Frustratingly alluring, given the amount of upheaval he also ignites in me.
But he’s here, literally hat in hand, and I can appreciate it.
“Water under the bridge. Truly.” And now I’m ready to go, so I hold up the shopping bags and tip my head to the side. I’m not sure it communicates exactly what I mean, but I don’t know what else to say.
Or, rather, I don’t know how to navigate a person like this, who seems to want so little to do with me but is essentially forced to interact with me.
I’m not entirely unused to being seen as a burden, but I can often overcome that.
I used to be a pretty sunshiny personality as people go, and I wanted people to like me.
Maybe it’s pathetic, but I wish I could go back to feeling impervious to bad moods.
Now they feel like ill portents—they’re clues I could miss if I let down my guard. So I don’t.
But after what feels like far longer than a year of not having anyone and working myself to exhaustion more often than not, part of what I want here is a fresh start.
It’s the whole reason I came. And the more time I spend, the more I suspect that part of what I want is friendship, a sense of community, and yeah, I want the residents of my new town to like me.

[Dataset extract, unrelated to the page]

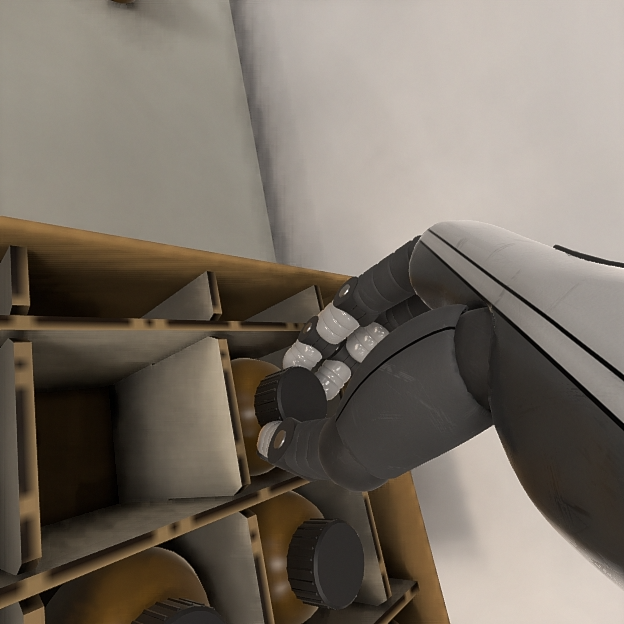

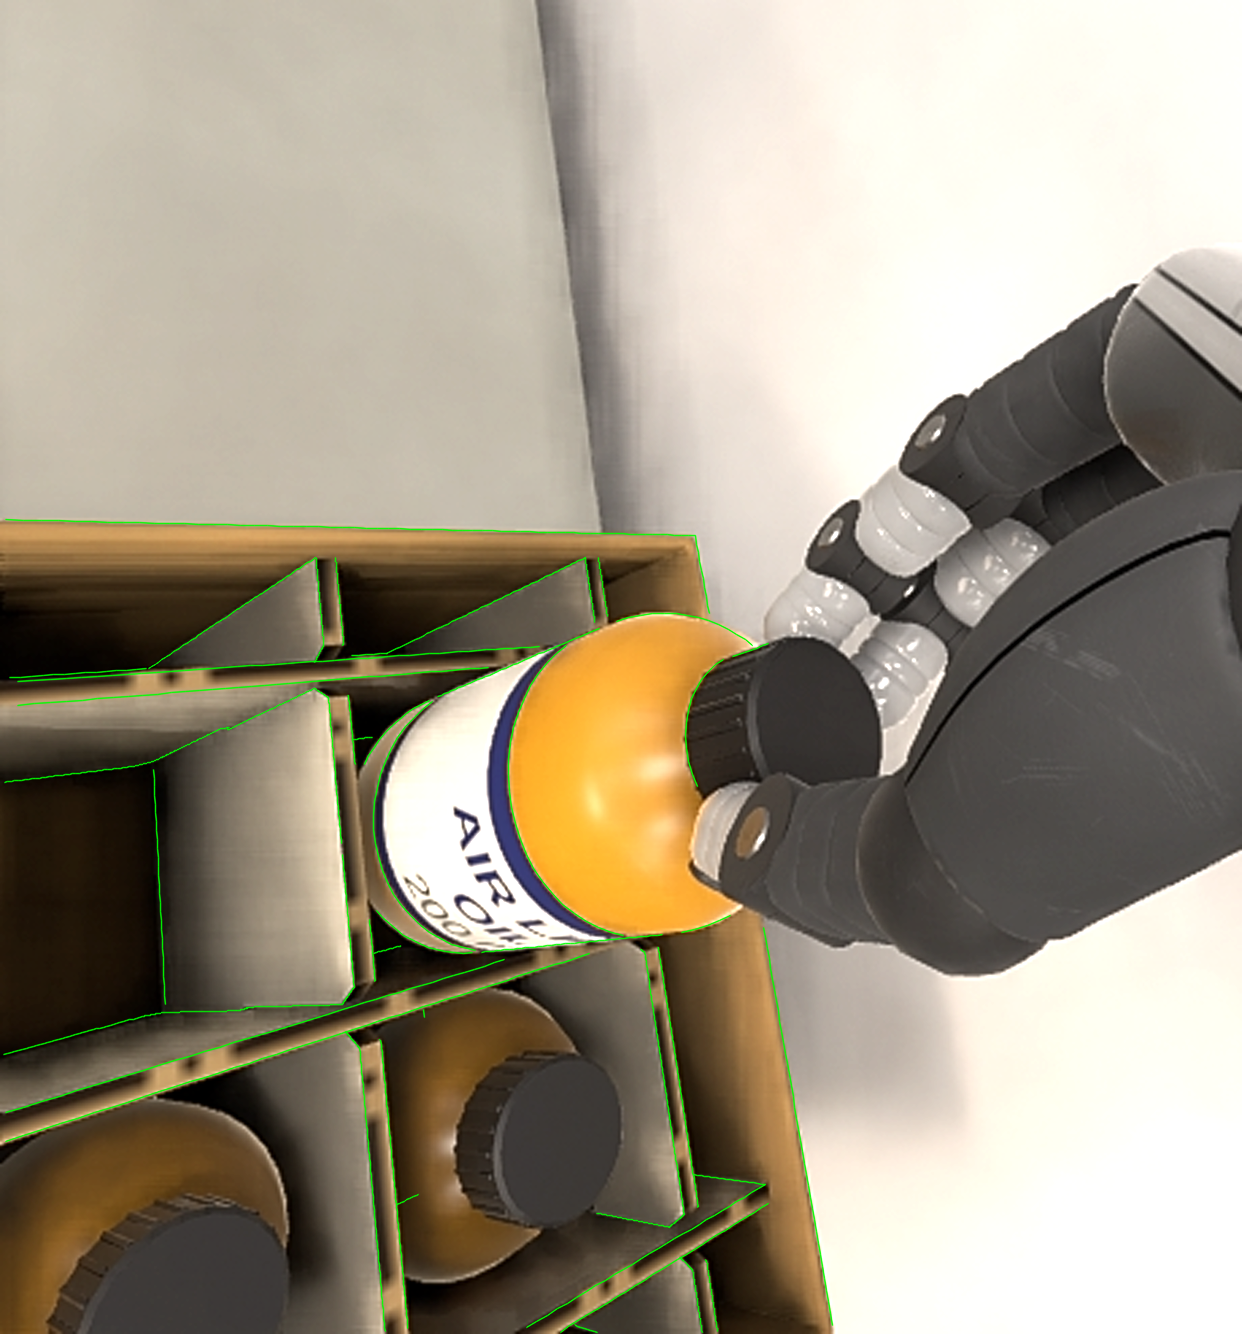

It’s on the tip of my tongue to simply ask if we can be friends. Maybe it’ll defuse this weird energy between us. Maybe we’ll be borrowing cups of sugar from each other immediately once we do.
He’s still scowling when he declares, “I’ll be home at five on Friday. We’ll leave by five thirty.”
It’s that same bossy, “let me tell you how this is gonna go” voice that makes my jaw clench and the part of me that fought to get here and away from someone who wanted to control everything in my life go on alert.
It’s not the same, and logically I know that, but my gut response is an instant no. No man is bossing me around again.
My chin dips to acknowledge his words, and he does the same as I take steps backward toward the garage.
Something makes me want to keep facing him, to keep taking him in, even though I’m frustrated that he made the effort to apologize to me and then tore up all the nice work by barking out orders again.
A minute later, I’m in my little apartment, doors shut and locked, and I watch him from the window that faces his house at the side of the garage. He wanders slowly back toward his house, glancing over his shoulder at the garage, and my stomach drops when his gaze reaches the window.
Our eyes meet, and I swear I can see that stunning blue color from all the way over here. He’s still not wearing his hat, but he’s still in uniform, and with a little distance, I can’t pretend it’s not an excellent view. A man like this? Too beautiful for his own good and looking at me like that?
I’m certain I’ve never felt this pull toward someone—not ever. And it has every instinct urging me to step away, but every stubborn, wanting little voice shouting I won’t be the one to break. For starters, I certainly won’t be the one to cave to his orders when he barks them.
After a beat, he turns and goes inside.
And for a dozen reasons, I know I won’t be here at five thirty on Friday.